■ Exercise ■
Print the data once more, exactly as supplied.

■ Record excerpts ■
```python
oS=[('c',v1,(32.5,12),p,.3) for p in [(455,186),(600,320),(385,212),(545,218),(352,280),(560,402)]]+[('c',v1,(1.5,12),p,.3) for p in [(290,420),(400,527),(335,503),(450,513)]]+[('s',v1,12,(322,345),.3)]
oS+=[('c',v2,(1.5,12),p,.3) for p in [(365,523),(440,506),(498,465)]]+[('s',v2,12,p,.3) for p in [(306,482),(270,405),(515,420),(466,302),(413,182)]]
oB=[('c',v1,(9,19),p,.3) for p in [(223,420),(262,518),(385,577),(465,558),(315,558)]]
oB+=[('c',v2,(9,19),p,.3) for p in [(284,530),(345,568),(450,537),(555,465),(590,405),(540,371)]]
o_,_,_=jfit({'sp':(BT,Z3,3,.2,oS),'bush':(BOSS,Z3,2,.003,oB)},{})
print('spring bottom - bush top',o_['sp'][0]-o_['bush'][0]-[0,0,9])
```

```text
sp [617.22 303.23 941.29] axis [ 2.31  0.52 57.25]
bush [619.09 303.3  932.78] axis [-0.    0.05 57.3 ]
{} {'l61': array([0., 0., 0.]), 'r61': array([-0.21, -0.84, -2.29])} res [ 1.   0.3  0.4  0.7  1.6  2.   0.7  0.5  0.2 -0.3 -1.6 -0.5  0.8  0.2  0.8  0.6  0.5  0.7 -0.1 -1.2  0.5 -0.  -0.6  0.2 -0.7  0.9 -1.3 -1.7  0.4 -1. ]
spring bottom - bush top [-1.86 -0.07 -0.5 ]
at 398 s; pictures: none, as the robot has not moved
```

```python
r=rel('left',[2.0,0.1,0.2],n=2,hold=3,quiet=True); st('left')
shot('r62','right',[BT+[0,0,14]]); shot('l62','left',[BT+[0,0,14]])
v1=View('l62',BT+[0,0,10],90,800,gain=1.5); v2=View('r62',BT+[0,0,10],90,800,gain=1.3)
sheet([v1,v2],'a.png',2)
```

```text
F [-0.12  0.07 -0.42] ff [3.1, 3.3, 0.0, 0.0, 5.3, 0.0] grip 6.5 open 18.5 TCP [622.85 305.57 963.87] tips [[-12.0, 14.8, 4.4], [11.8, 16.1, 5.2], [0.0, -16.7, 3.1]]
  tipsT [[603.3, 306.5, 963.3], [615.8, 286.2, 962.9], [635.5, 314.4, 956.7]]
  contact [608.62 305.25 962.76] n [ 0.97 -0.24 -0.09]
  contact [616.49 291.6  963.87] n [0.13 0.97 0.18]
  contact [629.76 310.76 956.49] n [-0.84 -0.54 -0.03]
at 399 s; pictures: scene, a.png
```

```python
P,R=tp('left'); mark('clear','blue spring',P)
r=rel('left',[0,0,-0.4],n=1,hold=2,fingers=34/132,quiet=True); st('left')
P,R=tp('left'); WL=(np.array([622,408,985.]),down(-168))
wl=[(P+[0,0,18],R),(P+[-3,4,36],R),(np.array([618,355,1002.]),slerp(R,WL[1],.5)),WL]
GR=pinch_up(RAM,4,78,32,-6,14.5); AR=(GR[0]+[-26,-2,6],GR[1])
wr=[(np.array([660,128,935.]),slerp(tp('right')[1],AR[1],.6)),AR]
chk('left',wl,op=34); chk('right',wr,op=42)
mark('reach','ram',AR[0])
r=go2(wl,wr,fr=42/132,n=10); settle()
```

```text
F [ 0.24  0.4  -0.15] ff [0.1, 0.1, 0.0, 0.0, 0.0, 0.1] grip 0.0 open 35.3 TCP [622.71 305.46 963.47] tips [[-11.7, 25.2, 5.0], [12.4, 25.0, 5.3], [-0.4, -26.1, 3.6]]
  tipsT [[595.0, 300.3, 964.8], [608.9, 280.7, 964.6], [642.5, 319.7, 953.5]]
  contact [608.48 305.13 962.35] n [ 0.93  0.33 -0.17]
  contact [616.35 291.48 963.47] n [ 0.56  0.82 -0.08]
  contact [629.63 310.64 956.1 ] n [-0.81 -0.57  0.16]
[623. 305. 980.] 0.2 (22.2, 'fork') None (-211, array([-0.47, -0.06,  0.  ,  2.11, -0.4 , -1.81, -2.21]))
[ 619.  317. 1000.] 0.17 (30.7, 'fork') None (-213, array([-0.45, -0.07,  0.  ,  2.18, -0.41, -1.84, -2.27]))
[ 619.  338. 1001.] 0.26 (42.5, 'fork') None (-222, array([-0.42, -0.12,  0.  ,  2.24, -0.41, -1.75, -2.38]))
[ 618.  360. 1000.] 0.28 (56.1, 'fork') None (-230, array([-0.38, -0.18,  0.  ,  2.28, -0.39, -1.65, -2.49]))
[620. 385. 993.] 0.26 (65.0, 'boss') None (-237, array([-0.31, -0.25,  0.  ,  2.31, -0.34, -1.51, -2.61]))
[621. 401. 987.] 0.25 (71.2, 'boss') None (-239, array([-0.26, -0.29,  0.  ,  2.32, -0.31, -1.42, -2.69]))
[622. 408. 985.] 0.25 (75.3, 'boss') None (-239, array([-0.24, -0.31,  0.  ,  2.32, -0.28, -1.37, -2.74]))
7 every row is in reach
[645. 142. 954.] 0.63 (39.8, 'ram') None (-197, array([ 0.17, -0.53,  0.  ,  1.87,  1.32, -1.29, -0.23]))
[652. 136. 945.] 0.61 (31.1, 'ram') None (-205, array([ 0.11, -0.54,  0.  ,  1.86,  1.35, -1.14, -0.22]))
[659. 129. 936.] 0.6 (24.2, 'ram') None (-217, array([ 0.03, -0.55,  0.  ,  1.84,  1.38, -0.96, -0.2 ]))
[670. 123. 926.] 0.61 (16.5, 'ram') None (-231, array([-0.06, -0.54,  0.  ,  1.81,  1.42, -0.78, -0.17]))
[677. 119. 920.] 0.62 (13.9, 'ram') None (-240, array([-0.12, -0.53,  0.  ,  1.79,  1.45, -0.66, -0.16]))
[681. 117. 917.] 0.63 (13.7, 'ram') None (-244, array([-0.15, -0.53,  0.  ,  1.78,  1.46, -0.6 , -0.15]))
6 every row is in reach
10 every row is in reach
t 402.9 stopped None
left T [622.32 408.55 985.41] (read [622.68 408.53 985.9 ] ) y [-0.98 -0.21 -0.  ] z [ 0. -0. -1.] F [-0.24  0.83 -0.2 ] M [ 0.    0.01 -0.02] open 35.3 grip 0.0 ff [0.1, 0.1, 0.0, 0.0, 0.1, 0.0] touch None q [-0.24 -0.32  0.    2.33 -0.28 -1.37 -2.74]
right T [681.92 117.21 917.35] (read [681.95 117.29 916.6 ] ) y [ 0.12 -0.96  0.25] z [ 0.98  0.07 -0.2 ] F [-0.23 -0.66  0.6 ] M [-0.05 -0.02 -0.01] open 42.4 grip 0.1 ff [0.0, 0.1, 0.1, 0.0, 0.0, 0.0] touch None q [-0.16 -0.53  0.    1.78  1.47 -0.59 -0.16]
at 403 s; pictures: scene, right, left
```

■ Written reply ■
```python
oS=[('c',v1,(32.5,12),p,.3) for p in [(455,186),(600,320),(385,212),(545,218),(352,280),(560,402)]]+[('c',v1,(1.5,12),p,.3) for p in [(290,420),(400,527),(335,503),(450,513)]]+[('s',v1,12,(322,345),.3)]
oS+=[('c',v2,(1.5,12),p,.3) for p in [(365,523),(440,506),(498,465)]]+[('s',v2,12,p,.3) for p in [(306,482),(270,405),(515,420),(466,302),(413,182)]]
oB=[('c',v1,(9,19),p,.3) for p in [(223,420),(262,518),(385,577),(465,558),(315,558)]]
oB+=[('c',v2,(9,19),p,.3) for p in [(284,530),(345,568),(450,537),(555,465),(590,405),(540,371)]]
o_,_,_=jfit({'sp':(BT,Z3,3,.2,oS),'bush':(BOSS,Z3,2,.003,oB)},{})
print('spring bottom - bush top',o_['sp'][0]-o_['bush'][0]-[0,0,9])
```

```text
sp [617.22 303.23 941.29] axis [ 2.31  0.52 57.25]
bush [619.09 303.3  932.78] axis [-0.    0.05 57.3 ]
{} {'l61': array([0., 0., 0.]), 'r61': array([-0.21, -0.84, -2.29])} res [ 1.   0.3  0.4  0.7  1.6  2.   0.7  0.5  0.2 -0.3 -1.6 -0.5  0.8  0.2  0.8  0.6  0.5  0.7 -0.1 -1.2  0.5 -0.  -0.6  0.2 -0.7  0.9 -1.3 -1.7  0.4 -1. ]
spring bottom - bush top [-1.86 -0.07 -0.5 ]
at 398 s; pictures: none, as the robot has not moved
```

```python
r=rel('left',[2.0,0.1,0.2],n=2,hold=3,quiet=True); st('left')
shot('r62','right',[BT+[0,0,14]]); shot('l62','left',[BT+[0,0,14]])
v1=View('l62',BT+[0,0,10],90,800,gain=1.5); v2=View('r62',BT+[0,0,10],90,800,gain=1.3)
sheet([v1,v2],'a.png',2)
```

```text
F [-0.12  0.07 -0.42] ff [3.1, 3.3, 0.0, 0.0, 5.3, 0.0] grip 6.5 open 18.5 TCP [622.85 305.57 963.87] tips [[-12.0, 14.8, 4.4], [11.8, 16.1, 5.2], [0.0, -16.7, 3.1]]
  tipsT [[603.3, 306.5, 963.3], [615.8, 286.2, 962.9], [635.5, 314.4, 956.7]]
  contact [608.62 305.25 962.76] n [ 0.97 -0.24 -0.09]
  contact [616.49 291.6  963.87] n [0.13 0.97 0.18]
  contact [629.76 310.76 956.49] n [-0.84 -0.54 -0.03]
at 399 s; pictures: scene, a.png
```

```python
P,R=tp('left'); mark('clear','blue spring',P)
r=rel('left',[0,0,-0.4],n=1,hold=2,fingers=34/132,quiet=True); st('left')
P,R=tp('left'); WL=(np.array([622,408,985.]),down(-168))
wl=[(P+[0,0,18],R),(P+[-3,4,36],R),(np.array([618,355,1002.]),slerp(R,WL[1],.5)),WL]
GR=pinch_up(RAM,4,78,32,-6,14.5); AR=(GR[0]+[-26,-2,6],GR[1])
wr=[(np.array([660,128,935.]),slerp(tp('right')[1],AR[1],.6)),AR]
chk('left',wl,op=34); chk('right',wr,op=42)
mark('reach','ram',AR[0])
r=go2(wl,wr,fr=42/132,n=10); settle()
```

```text
F [ 0.24  0.4  -0.15] ff [0.1, 0.1, 0.0, 0.0, 0.0, 0.1] grip 0.0 open 35.3 TCP [622.71 305.46 963.47] tips [[-11.7, 25.2, 5.0], [12.4, 25.0, 5.3], [-0.4, -26.1, 3.6]]
  tipsT [[595.0, 300.3, 964.8], [608.9, 280.7, 964.6], [642.5, 319.7, 953.5]]
  contact [608.48 305.13 962.35] n [ 0.93  0.33 -0.17]
  contact [616.35 291.48 963.47] n [ 0.56  0.82 -0.08]
  contact [629.63 310.64 956.1 ] n [-0.81 -0.57  0.16]
[623. 305. 980.] 0.2 (22.2, 'fork') None (-211, array([-0.47, -0.06,  0.  ,  2.11, -0.4 , -1.81, -2.21]))
[ 619.  317. 1000.] 0.17 (30.7, 'fork') None (-213, array([-0.45, -0.07,  0.  ,  2.18, -0.41, -1.84, -2.27]))
[ 619.  338. 1001.] 0.26 (42.5, 'fork') None (-222, array([-0.42, -0.12,  0.  ,  2.24, -0.41, -1.75, -2.38]))
[ 618.  360. 1000.] 0.28 (56.1, 'fork') None (-230, array([-0.38, -0.18,  0.  ,  2.28, -0.39, -1.65, -2.49]))
[620. 385. 993.] 0.26 (65.0, 'boss') None (-237, array([-0.31, -0.25,  0.  ,  2.31, -0.34, -1.51, -2.61]))
[621. 401. 987.] 0.25 (71.2, 'boss') None (-239, array([-0.26, -0.29,  0.  ,  2.32, -0.31, -1.42, -2.69]))
[622. 408. 985.] 0.25 (75.3, 'boss') None (-239, array([-0.24, -0.31,  0.  ,  2.32, -0.28, -1.37, -2.74]))
7 every row is in reach
[645. 142. 954.] 0.63 (39.8, 'ram') None (-197, array([ 0.17, -0.53,  0.  ,  1.87,  1.32, -1.29, -0.23]))
[652. 136. 945.] 0.61 (31.1, 'ram') None (-205, array([ 0.11, -0.54,  0.  ,  1.86,  1.35, -1.14, -0.22]))
[659. 129. 936.] 0.6 (24.2, 'ram') None (-217, array([ 0.03, -0.55,  0.  ,  1.84,  1.38, -0.96, -0.2 ]))
[670. 123. 926.] 0.61 (16.5, 'ram') None (-231, array([-0.06, -0.54,  0.  ,  1.81,  1.42, -0.78, -0.17]))
[677. 119. 920.] 0.62 (13.9, 'ram') None (-240, array([-0.12, -0.53,  0.  ,  1.79,  1.45, -0.66, -0.16]))
[681. 117. 917.] 0.63 (13.7, 'ram') None (-244, array([-0.15, -0.53,  0.  ,  1.78,  1.46, -0.6 , -0.15]))
6 every row is in reach
10 every row is in reach
t 402.9 stopped None
left T [622.32 408.55 985.41] (read [622.68 408.53 985.9 ] ) y [-0.98 -0.21 -0.  ] z [ 0. -0. -1.] F [-0.24  0.83 -0.2 ] M [ 0.    0.01 -0.02] open 35.3 grip 0.0 ff [0.1, 0.1, 0.0, 0.0, 0.1, 0.0] touch None q [-0.24 -0.32  0.    2.33 -0.28 -1.37 -2.74]
right T [681.92 117.21 917.35] (read [681.95 117.29 916.6 ] ) y [ 0.12 -0.96  0.25] z [ 0.98  0.07 -0.2 ] F [-0.23 -0.66  0.6 ] M [-0.05 -0.02 -0.01] open 42.4 grip 0.1 ff [0.0, 0.1, 0.1, 0.0, 0.0, 0.0] touch None q [-0.16 -0.53  0.    1.78  1.47 -0.59 -0.16]
at 403 s; pictures: scene, right, left
```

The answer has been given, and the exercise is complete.